Five months after ex-IRS official Lois Lerner's lost emails revived the investigation into the matter of abuse by Internal Revenue Service officials in unfairly and illegally targeting conservative leaning and Tea Party not-for-profit group, as many as 30,000 of Lerner's missing emails have been recovered by the IRS inspector general, The Washington Examiner reported.

On Friday, the U.S. Treasury Inspector General for Tax Administration informed congressional staffers from several committees that the missing emails had been found among hundreds of "disaster recovery tapes" used to back up the IRS email system. Now this will surely provide House Republicans with the chance to examine Lerner's precise role in the IRS targeting scandal.

"They just said it took them several weeks and some forensic effort to get these emails off these tapes," a congressional aide told the Washington Examiner.

Learner, who headed the IRS division, has been accused of processing Tea Party and conservative groups' for tax exempt status in an unfair manner before the 2010 and 2012 elections, including the IRS who improperly delayed dozens of applications for years, according to an internal audit by the agency's inspector general. Documents show that some liberal groups were singled out, too, Politico reported.

Since the scandal broke in 2013, documents from various agencies and individuals have been requested by GOP-led House committees, with IRS claiming to have spent $10 million in compliance of such requests. But Lerner, who was placed on administrative leave shortly after the scandal broke, and has since retired, remained the focal suspicion of the controversy, repeatedly denying any illegal behavior.

Early in 2014, the IRS finally agreed to hand over all of Lerner's emails and set about collecting them, only to realize that many of them prior to April 2011 were missing. In a claim that strains all credulity, the agency stated to have discovered that Lerner's computer had crashed in mid-2011, wiping out two years' worth of her emails from 2009 through 2011. The fact that they made no mention of this after promising to turn over the documents for two months cast had committee investigators crying foul, especially after it was revealed that, as a matter of Federal law, the agency was required to and has maintained a contract with an outside company, Sonasoft, for the sole purpose of backing up the email files. As a result of what many on Capitol Hill believe to be a convenient stall and cover up tactic, outspoken conservative Senator Ted Cruz (Republican, Texas) called for the Justice Department to appoint a special prosecutor to investigate the matter further.

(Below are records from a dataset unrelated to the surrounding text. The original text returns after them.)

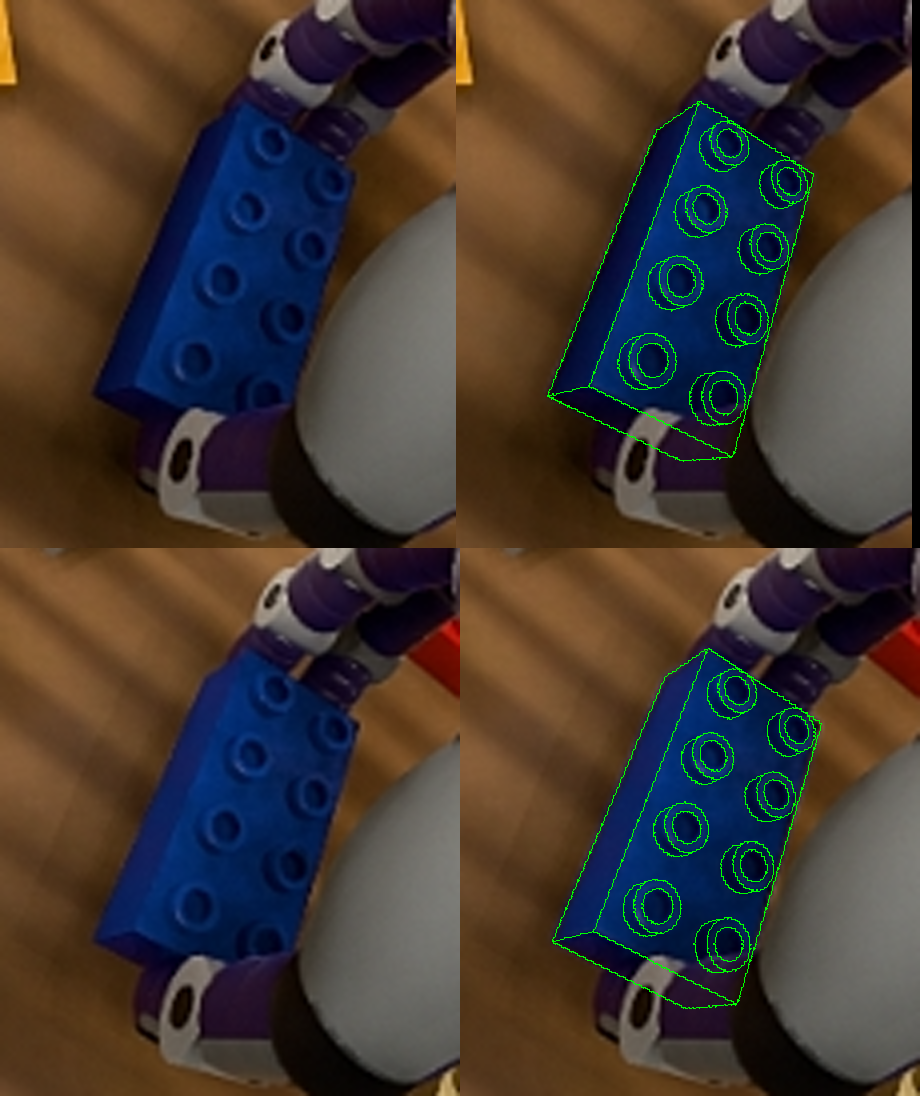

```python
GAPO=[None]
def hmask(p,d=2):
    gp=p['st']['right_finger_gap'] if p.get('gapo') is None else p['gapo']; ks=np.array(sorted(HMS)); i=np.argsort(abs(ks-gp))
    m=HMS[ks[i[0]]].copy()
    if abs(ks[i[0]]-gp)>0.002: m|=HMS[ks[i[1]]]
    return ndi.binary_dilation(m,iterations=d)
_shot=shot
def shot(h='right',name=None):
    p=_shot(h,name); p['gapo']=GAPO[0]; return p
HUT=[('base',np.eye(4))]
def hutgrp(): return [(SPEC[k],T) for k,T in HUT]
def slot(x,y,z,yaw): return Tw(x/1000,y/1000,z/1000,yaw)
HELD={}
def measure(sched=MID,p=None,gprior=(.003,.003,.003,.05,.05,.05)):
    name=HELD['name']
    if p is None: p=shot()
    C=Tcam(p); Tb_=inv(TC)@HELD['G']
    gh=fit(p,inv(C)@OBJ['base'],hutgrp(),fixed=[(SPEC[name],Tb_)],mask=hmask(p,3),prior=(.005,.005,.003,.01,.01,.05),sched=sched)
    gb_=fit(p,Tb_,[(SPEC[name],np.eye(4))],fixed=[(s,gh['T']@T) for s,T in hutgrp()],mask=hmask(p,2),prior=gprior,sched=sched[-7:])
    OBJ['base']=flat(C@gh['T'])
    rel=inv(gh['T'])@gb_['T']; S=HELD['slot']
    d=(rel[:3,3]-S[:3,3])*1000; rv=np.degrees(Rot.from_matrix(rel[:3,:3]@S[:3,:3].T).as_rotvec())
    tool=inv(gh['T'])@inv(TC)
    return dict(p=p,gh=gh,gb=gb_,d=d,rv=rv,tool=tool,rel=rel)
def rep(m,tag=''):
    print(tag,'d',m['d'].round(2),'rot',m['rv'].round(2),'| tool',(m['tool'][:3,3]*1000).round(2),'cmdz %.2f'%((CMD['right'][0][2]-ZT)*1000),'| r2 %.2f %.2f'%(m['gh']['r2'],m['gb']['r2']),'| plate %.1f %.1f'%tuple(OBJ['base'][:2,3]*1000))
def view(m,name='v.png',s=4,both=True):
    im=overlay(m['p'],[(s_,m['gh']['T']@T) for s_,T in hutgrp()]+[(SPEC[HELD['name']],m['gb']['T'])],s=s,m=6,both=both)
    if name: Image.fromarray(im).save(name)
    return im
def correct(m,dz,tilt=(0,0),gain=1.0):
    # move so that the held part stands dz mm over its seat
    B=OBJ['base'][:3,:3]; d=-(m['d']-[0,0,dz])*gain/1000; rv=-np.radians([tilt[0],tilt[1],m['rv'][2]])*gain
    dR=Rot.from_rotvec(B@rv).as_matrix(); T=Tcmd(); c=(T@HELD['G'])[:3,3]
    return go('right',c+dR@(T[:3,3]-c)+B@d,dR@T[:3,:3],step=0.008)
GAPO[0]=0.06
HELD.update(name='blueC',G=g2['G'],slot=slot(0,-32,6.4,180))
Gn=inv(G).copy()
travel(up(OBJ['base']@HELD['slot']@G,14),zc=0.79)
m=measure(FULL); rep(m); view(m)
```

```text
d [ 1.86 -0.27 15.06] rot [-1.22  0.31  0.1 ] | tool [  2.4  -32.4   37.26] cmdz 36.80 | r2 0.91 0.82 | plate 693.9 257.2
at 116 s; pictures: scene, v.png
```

Apart from Lerner, the IRS also lost the emails of several other employees who worked under Lerner during that period.

Until June, the tax agency was still claiming that Lerner's hard drive had been recycled and presumably destroyed after the computer crash in 2011. But now, the TIGTA has found many of those emails and are reportedly working to recover them fully, a GOP who spoke with TIGTA was told.

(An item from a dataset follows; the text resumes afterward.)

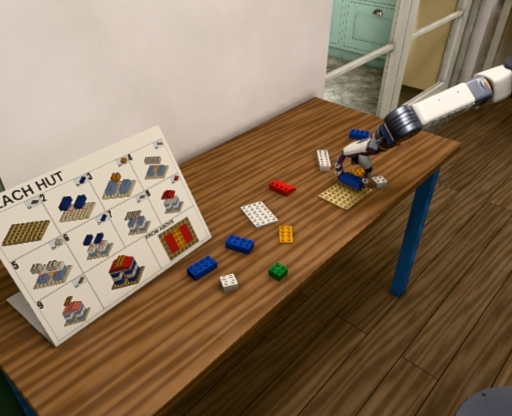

Out of the 744 disaster recovery tapes, about 250 million emails need to be reviewed. It will apparently take a few weeks before the emails get pulled out, redacted appropriately and otherwise ready to be presented to members of Congress, TheBlaze reported.

On late Friday, Rep. Darrell Issa (R-Calif.) stated that his committee was ready to analyze and examine the recovered emails.

"Though it is unclear whether TIGTA has found all of the missing Lois Lerner emails, there may be significant information in this discovery," he said. "The Oversight Committee will be looking for information about her mindset and who she was communicating with outside the IRS during a critical period of time when the IRS was targeting conservative groups."

But Issa also criticized the IRS for failing to come up with the emails itself. "This discovery also underscores the lack of cooperation Congress has received from the IRS," Issa said. "The agency first failed to disclose the loss to Congress and then tried to declare Lerner's emails gone and lost forever. Once again it appears the IRS hasn't been straight with Congress and the American people."

Meanwhile, IRS Commissioner John Koskinen is fully cooperating with the investigation, the IRS said in a statement to the Examiner.

"As Commissioner Koskinen has stated, the IRS welcomes TIGTA's independent review and expert forensic analysis," the statement said. "Commissioner Koskinen has said for some time he would be pleased if additional Lois Lerner emails from this time frame could be found."